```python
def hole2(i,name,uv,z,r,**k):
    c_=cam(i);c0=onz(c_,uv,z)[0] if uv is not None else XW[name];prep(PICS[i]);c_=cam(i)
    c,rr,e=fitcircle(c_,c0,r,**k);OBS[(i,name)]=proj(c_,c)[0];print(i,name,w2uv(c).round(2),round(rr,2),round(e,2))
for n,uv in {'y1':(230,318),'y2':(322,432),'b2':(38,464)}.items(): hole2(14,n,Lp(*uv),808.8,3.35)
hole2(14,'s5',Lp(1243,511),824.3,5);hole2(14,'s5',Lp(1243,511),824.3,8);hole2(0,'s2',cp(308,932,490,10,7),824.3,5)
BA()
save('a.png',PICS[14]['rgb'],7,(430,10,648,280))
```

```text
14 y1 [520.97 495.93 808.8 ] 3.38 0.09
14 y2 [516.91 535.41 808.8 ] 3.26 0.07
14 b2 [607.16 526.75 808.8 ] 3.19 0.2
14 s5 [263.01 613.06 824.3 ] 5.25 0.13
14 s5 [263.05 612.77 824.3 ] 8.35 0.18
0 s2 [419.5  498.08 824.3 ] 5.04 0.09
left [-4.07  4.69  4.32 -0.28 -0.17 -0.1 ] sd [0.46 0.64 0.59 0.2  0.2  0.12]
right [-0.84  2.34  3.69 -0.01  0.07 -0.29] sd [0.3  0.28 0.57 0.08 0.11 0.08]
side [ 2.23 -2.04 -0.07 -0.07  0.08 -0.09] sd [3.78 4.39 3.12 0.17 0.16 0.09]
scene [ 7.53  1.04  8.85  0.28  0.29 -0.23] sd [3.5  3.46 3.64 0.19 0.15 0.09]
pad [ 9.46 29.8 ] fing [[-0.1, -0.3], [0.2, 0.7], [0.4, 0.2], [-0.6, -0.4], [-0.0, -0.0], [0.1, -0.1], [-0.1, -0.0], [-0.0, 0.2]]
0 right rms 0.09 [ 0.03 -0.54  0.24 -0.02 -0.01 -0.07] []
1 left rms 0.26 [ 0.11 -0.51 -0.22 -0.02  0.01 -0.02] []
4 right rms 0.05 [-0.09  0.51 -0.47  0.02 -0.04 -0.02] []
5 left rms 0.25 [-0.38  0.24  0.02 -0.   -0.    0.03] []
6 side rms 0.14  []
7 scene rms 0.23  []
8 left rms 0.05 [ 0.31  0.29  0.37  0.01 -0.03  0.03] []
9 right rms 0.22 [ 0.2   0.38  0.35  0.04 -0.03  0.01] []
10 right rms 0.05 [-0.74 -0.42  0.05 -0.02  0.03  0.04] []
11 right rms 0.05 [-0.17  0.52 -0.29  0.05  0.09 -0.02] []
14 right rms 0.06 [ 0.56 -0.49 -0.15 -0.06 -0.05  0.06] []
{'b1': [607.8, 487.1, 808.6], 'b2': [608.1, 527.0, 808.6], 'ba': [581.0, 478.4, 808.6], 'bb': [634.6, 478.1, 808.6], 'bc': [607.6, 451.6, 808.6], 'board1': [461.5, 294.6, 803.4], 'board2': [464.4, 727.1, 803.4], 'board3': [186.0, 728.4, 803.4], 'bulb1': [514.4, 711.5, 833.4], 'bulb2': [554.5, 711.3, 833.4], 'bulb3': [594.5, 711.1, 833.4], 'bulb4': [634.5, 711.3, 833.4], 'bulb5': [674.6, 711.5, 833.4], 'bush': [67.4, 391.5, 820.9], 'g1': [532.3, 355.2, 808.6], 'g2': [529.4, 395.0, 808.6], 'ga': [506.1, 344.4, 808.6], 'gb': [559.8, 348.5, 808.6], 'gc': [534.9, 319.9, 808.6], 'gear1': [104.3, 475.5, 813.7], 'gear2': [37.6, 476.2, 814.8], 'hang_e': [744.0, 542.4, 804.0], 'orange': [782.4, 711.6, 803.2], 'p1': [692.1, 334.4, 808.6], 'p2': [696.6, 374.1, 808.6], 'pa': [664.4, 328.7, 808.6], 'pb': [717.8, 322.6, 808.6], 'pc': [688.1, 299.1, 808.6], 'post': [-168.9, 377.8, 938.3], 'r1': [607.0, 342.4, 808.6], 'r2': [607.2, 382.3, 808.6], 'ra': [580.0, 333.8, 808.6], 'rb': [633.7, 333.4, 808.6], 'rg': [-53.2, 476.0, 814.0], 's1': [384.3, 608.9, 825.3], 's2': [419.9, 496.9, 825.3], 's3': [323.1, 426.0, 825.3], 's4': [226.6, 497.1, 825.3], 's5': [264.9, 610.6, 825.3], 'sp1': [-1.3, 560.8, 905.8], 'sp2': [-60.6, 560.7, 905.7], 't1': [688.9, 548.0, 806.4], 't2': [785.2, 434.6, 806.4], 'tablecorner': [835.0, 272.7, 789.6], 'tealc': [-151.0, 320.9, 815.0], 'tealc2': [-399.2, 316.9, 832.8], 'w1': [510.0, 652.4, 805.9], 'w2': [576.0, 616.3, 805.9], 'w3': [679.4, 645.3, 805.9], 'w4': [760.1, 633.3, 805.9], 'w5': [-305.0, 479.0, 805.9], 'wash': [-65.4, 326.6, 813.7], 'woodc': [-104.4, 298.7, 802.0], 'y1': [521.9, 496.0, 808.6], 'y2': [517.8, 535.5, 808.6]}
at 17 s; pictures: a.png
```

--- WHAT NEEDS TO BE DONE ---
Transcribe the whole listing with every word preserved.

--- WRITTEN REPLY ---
```python
def hole2(i,name,uv,z,r,**k):
    c_=cam(i);c0=onz(c_,uv,z)[0] if uv is not None else XW[name];prep(PICS[i]);c_=cam(i)
    c,rr,e=fitcircle(c_,c0,r,**k);OBS[(i,name)]=proj(c_,c)[0];print(i,name,w2uv(c).round(2),round(rr,2),round(e,2))
for n,uv in {'y1':(230,318),'y2':(322,432),'b2':(38,464)}.items(): hole2(14,n,Lp(*uv),808.8,3.35)
hole2(14,'s5',Lp(1243,511),824.3,5);hole2(14,'s5',Lp(1243,511),824.3,8);hole2(0,'s2',cp(308,932,490,10,7),824.3,5)
BA()
save('a.png',PICS[14]['rgb'],7,(430,10,648,280))
```

```text
14 y1 [520.97 495.93 808.8 ] 3.38 0.09
14 y2 [516.91 535.41 808.8 ] 3.26 0.07
14 b2 [607.16 526.75 808.8 ] 3.19 0.2
14 s5 [263.01 613.06 824.3 ] 5.25 0.13
14 s5 [263.05 612.77 824.3 ] 8.35 0.18
0 s2 [419.5  498.08 824.3 ] 5.04 0.09
left [-4.07  4.69  4.32 -0.28 -0.17 -0.1 ] sd [0.46 0.64 0.59 0.2  0.2  0.12]
right [-0.84  2.34  3.69 -0.01  0.07 -0.29] sd [0.3  0.28 0.57 0.08 0.11 0.08]
side [ 2.23 -2.04 -0.07 -0.07  0.08 -0.09] sd [3.78 4.39 3.12 0.17 0.16 0.09]
scene [ 7.53  1.04  8.85  0.28  0.29 -0.23] sd [3.5  3.46 3.64 0.19 0.15 0.09]
pad [ 9.46 29.8 ] fing [[-0.1, -0.3], [0.2, 0.7], [0.4, 0.2], [-0.6, -0.4], [-0.0, -0.0], [0.1, -0.1], [-0.1, -0.0], [-0.0, 0.2]]
0 right rms 0.09 [ 0.03 -0.54  0.24 -0.02 -0.01 -0.07] []
1 left rms 0.26 [ 0.11 -0.51 -0.22 -0.02  0.01 -0.02] []
4 right rms 0.05 [-0.09  0.51 -0.47  0.02 -0.04 -0.02] []
5 left rms 0.25 [-0.38  0.24  0.02 -0.   -0.    0.03] []
6 side rms 0.14  []
7 scene rms 0.23  []
8 left rms 0.05 [ 0.31  0.29  0.37  0.01 -0.03  0.03] []
9 right rms 0.22 [ 0.2   0.38  0.35  0.04 -0.03  0.01] []
10 right rms 0.05 [-0.74 -0.42  0.05 -0.02  0.03  0.04] []
11 right rms 0.05 [-0.17  0.52 -0.29  0.05  0.09 -0.02] []
14 right rms 0.06 [ 0.56 -0.49 -0.15 -0.06 -0.05  0.06] []
{'b1': [607.8, 487.1, 808.6], 'b2': [608.1, 527.0, 808.6], 'ba': [581.0, 478.4, 808.6], 'bb': [634.6, 478.1, 808.6], 'bc': [607.6, 451.6, 808.6], 'board1': [461.5, 294.6, 803.4], 'board2': [464.4, 727.1, 803.4], 'board3': [186.0, 728.4, 803.4], 'bulb1': [514.4, 711.5, 833.4], 'bulb2': [554.5, 711.3, 833.4], 'bulb3': [594.5, 711.1, 833.4], 'bulb4': [634.5, 711.3, 833.4], 'bulb5': [674.6, 711.5, 833.4], 'bush': [67.4, 391.5, 820.9], 'g1': [532.3, 355.2, 808.6], 'g2': [529.4, 395.0, 808.6], 'ga': [506.1, 344.4, 808.6], 'gb': [559.8, 348.5, 808.6], 'gc': [534.9, 319.9, 808.6], 'gear1': [104.3, 475.5, 813.7], 'gear2': [37.6, 476.2, 814.8], 'hang_e': [744.0, 542.4, 804.0], 'orange': [782.4, 711.6, 803.2], 'p1': [692.1, 334.4, 808.6], 'p2': [696.6, 374.1, 808.6], 'pa': [664.4, 328.7, 808.6], 'pb': [717.8, 322.6, 808.6], 'pc': [688.1, 299.1, 808.6], 'post': [-168.9, 377.8, 938.3], 'r1': [607.0, 342.4, 808.6], 'r2': [607.2, 382.3, 808.6], 'ra': [580.0, 333.8, 808.6], 'rb': [633.7, 333.4, 808.6], 'rg': [-53.2, 476.0, 814.0], 's1': [384.3, 608.9, 825.3], 's2': [419.9, 496.9, 825.3], 's3': [323.1, 426.0, 825.3], 's4': [226.6, 497.1, 825.3], 's5': [264.9, 610.6, 825.3], 'sp1': [-1.3, 560.8, 905.8], 'sp2': [-60.6, 560.7, 905.7], 't1': [688.9, 548.0, 806.4], 't2': [785.2, 434.6, 806.4], 'tablecorner': [835.0, 272.7, 789.6], 'tealc': [-151.0, 320.9, 815.0], 'tealc2': [-399.2, 316.9, 832.8], 'w1': [510.0, 652.4, 805.9], 'w2': [576.0, 616.3, 805.9], 'w3': [679.4, 645.3, 805.9], 'w4': [760.1, 633.3, 805.9], 'w5': [-305.0, 479.0, 805.9], 'wash': [-65.4, 326.6, 813.7], 'woodc': [-104.4, 298.7, 802.0], 'y1': [521.9, 496.0, 808.6], 'y2': [517.8, 535.5, 808.6]}
at 17 s; pictures: a.png
```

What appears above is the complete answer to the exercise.